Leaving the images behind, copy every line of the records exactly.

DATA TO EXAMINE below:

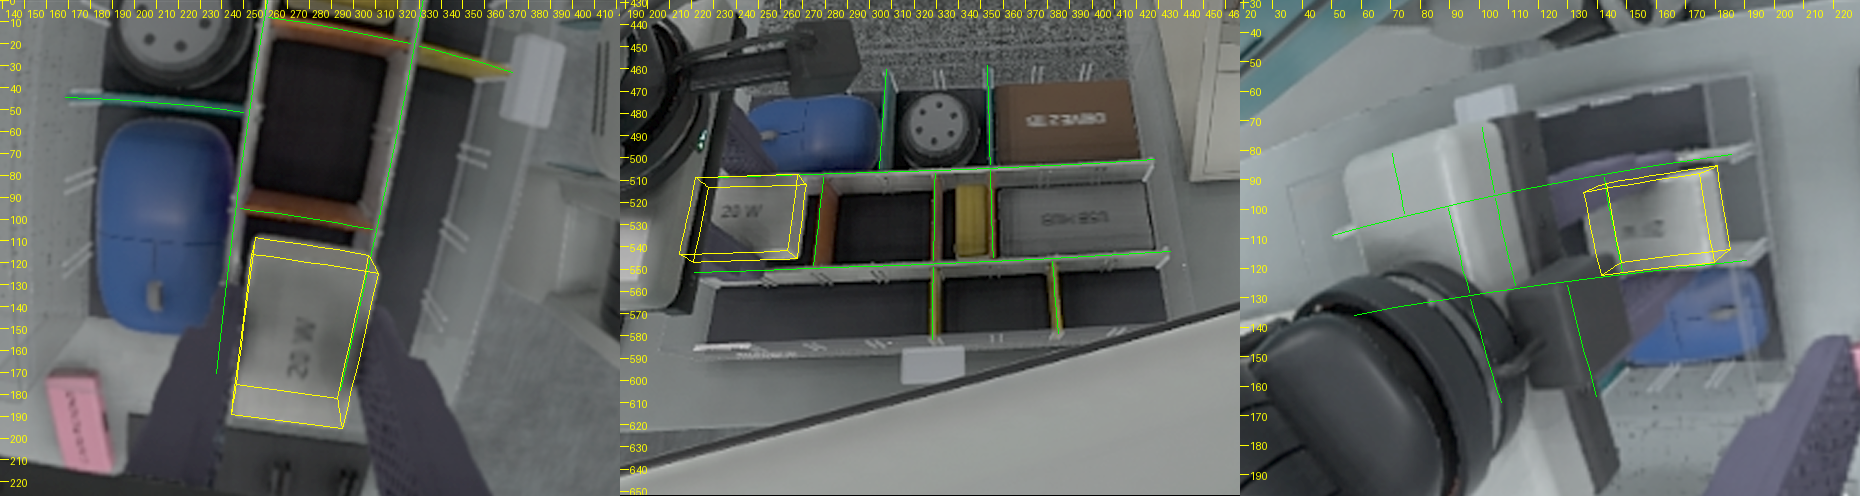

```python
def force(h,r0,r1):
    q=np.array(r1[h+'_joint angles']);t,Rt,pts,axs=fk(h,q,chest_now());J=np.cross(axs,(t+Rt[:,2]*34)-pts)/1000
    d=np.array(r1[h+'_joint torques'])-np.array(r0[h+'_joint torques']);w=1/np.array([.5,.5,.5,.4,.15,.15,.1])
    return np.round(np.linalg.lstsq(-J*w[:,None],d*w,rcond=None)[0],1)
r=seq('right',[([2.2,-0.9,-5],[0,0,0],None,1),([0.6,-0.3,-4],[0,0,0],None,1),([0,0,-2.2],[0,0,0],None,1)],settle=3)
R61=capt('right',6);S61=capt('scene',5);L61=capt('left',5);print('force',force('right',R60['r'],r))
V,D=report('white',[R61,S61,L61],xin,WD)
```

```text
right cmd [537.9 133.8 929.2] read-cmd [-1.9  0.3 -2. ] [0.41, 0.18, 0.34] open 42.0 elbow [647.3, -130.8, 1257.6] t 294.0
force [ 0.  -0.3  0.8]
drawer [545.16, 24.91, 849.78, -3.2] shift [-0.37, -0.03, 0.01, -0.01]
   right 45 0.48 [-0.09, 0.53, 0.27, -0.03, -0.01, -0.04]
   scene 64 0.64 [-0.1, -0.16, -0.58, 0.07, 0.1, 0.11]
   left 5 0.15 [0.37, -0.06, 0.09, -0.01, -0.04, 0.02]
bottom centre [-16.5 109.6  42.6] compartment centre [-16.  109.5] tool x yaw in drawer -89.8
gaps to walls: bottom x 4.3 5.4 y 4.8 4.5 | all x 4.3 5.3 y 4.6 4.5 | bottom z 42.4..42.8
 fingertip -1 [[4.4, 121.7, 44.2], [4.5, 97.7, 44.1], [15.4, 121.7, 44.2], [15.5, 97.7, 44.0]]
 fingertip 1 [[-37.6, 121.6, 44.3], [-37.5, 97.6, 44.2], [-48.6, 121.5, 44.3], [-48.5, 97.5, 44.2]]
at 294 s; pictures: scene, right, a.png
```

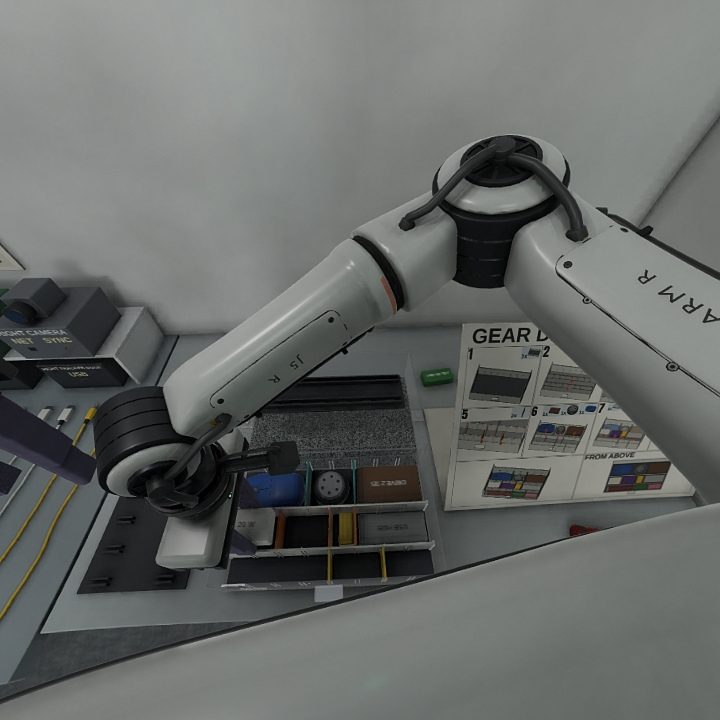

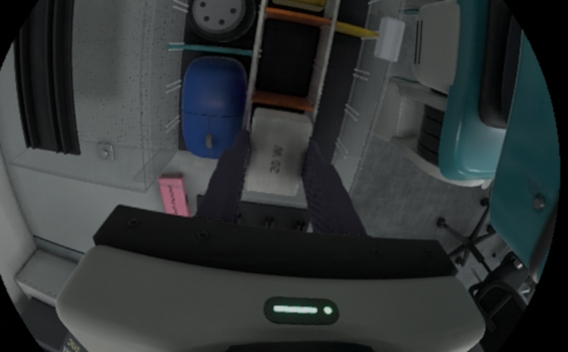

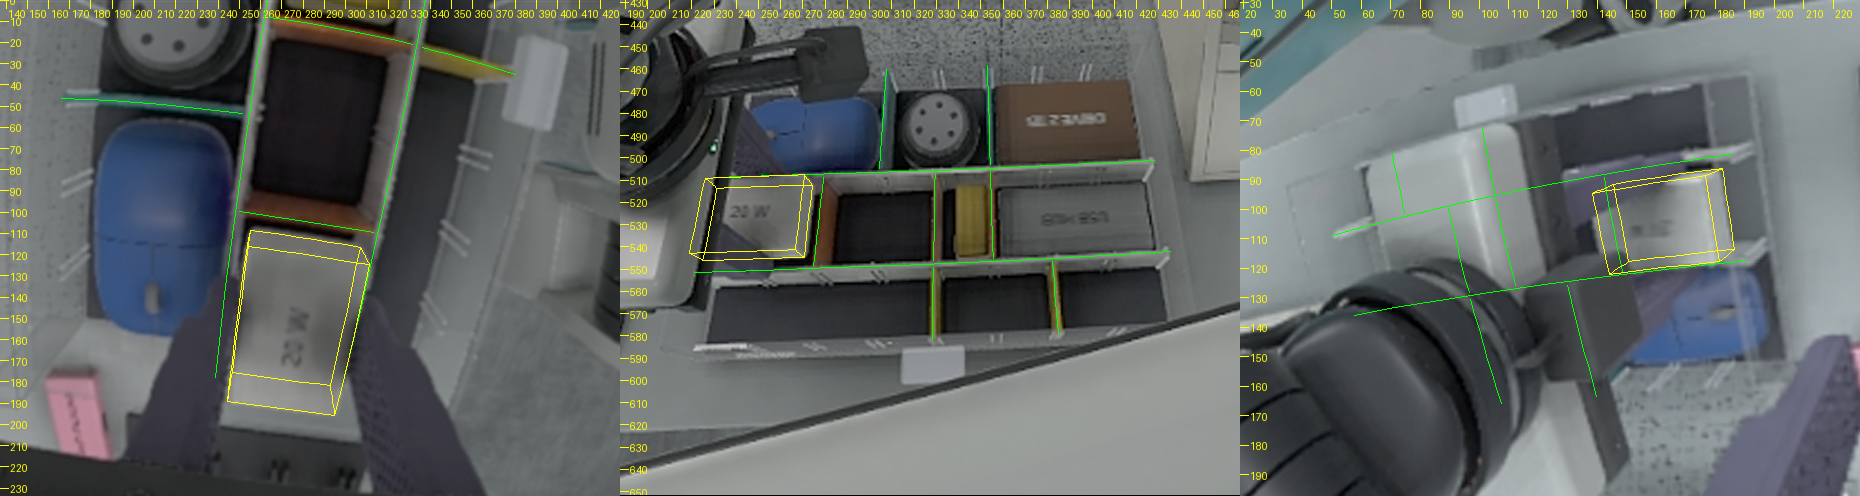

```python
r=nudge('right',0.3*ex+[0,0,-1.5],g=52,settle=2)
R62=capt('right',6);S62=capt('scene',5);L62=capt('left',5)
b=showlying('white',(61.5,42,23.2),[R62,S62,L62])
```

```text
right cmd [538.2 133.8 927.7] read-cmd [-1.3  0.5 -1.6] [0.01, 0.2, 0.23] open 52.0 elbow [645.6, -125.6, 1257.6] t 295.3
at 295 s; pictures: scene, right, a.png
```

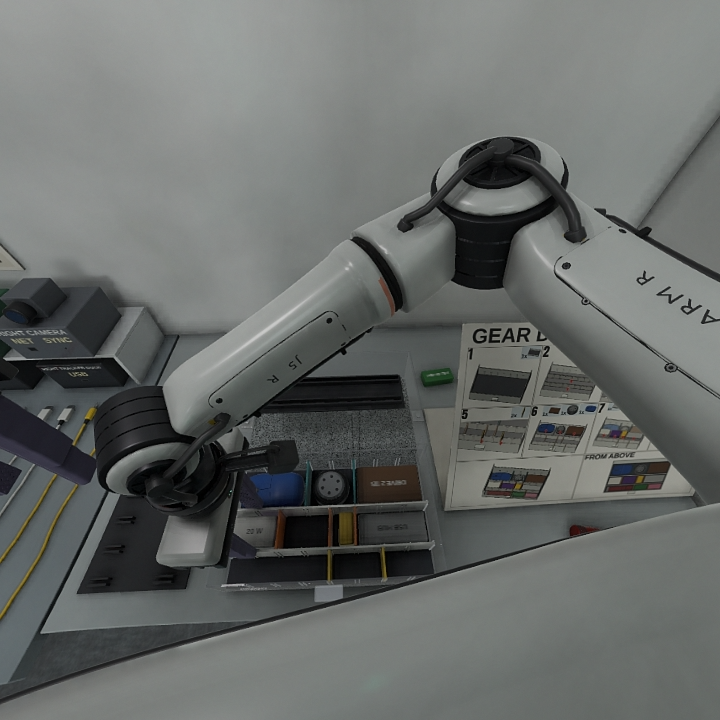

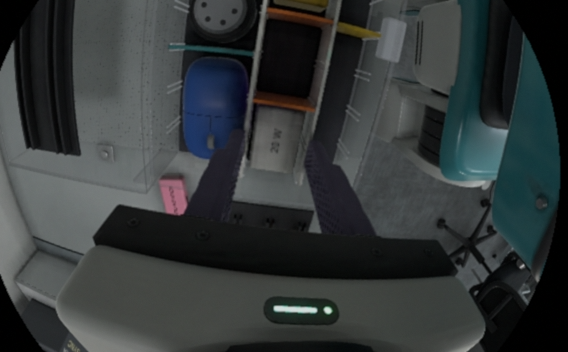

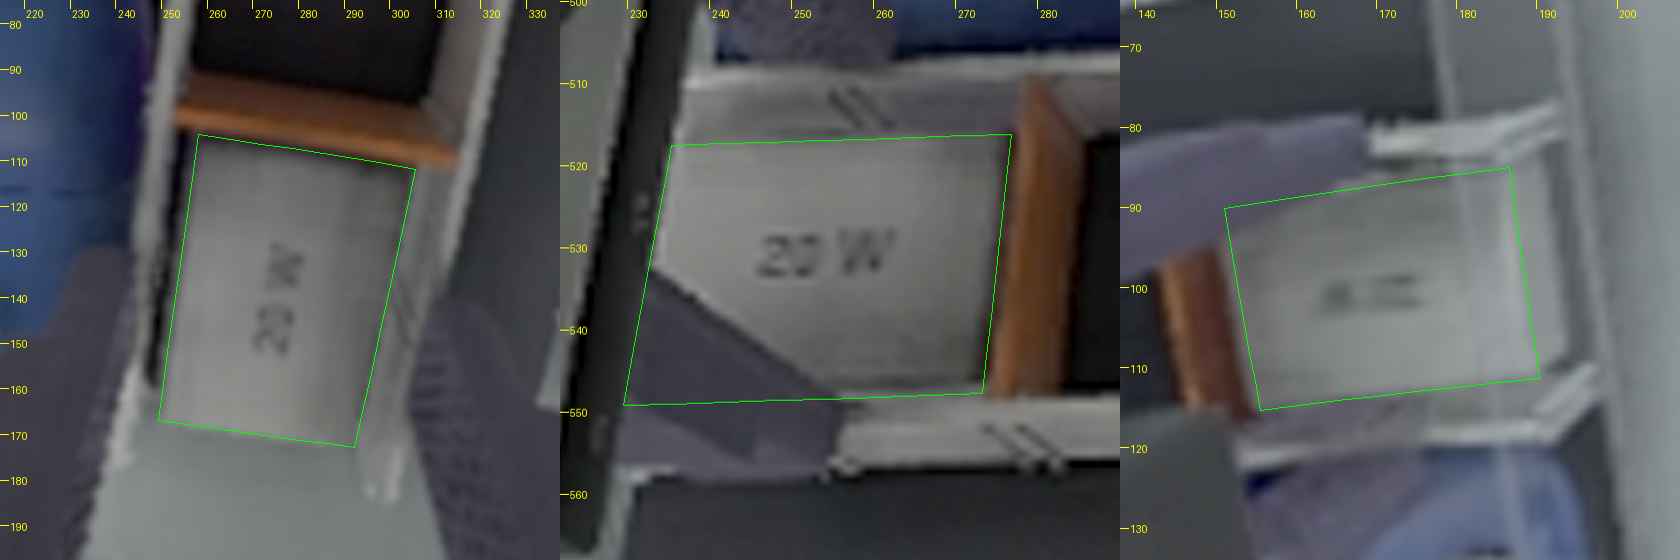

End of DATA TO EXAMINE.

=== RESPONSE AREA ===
```python
def force(h,r0,r1):
    q=np.array(r1[h+'_joint angles']);t,Rt,pts,axs=fk(h,q,chest_now());J=np.cross(axs,(t+Rt[:,2]*34)-pts)/1000
    d=np.array(r1[h+'_joint torques'])-np.array(r0[h+'_joint torques']);w=1/np.array([.5,.5,.5,.4,.15,.15,.1])
    return np.round(np.linalg.lstsq(-J*w[:,None],d*w,rcond=None)[0],1)
r=seq('right',[([2.2,-0.9,-5],[0,0,0],None,1),([0.6,-0.3,-4],[0,0,0],None,1),([0,0,-2.2],[0,0,0],None,1)],settle=3)
R61=capt('right',6);S61=capt('scene',5);L61=capt('left',5);print('force',force('right',R60['r'],r))
V,D=report('white',[R61,S61,L61],xin,WD)
```

```text
right cmd [537.9 133.8 929.2] read-cmd [-1.9  0.3 -2. ] [0.41, 0.18, 0.34] open 42.0 elbow [647.3, -130.8, 1257.6] t 294.0
force [ 0.  -0.3  0.8]
drawer [545.16, 24.91, 849.78, -3.2] shift [-0.37, -0.03, 0.01, -0.01]
   right 45 0.48 [-0.09, 0.53, 0.27, -0.03, -0.01, -0.04]
   scene 64 0.64 [-0.1, -0.16, -0.58, 0.07, 0.1, 0.11]
   left 5 0.15 [0.37, -0.06, 0.09, -0.01, -0.04, 0.02]
bottom centre [-16.5 109.6  42.6] compartment centre [-16.  109.5] tool x yaw in drawer -89.8
gaps to walls: bottom x 4.3 5.4 y 4.8 4.5 | all x 4.3 5.3 y 4.6 4.5 | bottom z 42.4..42.8
 fingertip -1 [[4.4, 121.7, 44.2], [4.5, 97.7, 44.1], [15.4, 121.7, 44.2], [15.5, 97.7, 44.0]]
 fingertip 1 [[-37.6, 121.6, 44.3], [-37.5, 97.6, 44.2], [-48.6, 121.5, 44.3], [-48.5, 97.5, 44.2]]
at 294 s; pictures: scene, right, a.png
```




```python
r=nudge('right',0.3*ex+[0,0,-1.5],g=52,settle=2)
R62=capt('right',6);S62=capt('scene',5);L62=capt('left',5)
b=showlying('white',(61.5,42,23.2),[R62,S62,L62])
```

```text
right cmd [538.2 133.8 927.7] read-cmd [-1.3  0.5 -1.6] [0.01, 0.2, 0.23] open 52.0 elbow [645.6, -125.6, 1257.6] t 295.3
at 295 s; pictures: scene, right, a.png
```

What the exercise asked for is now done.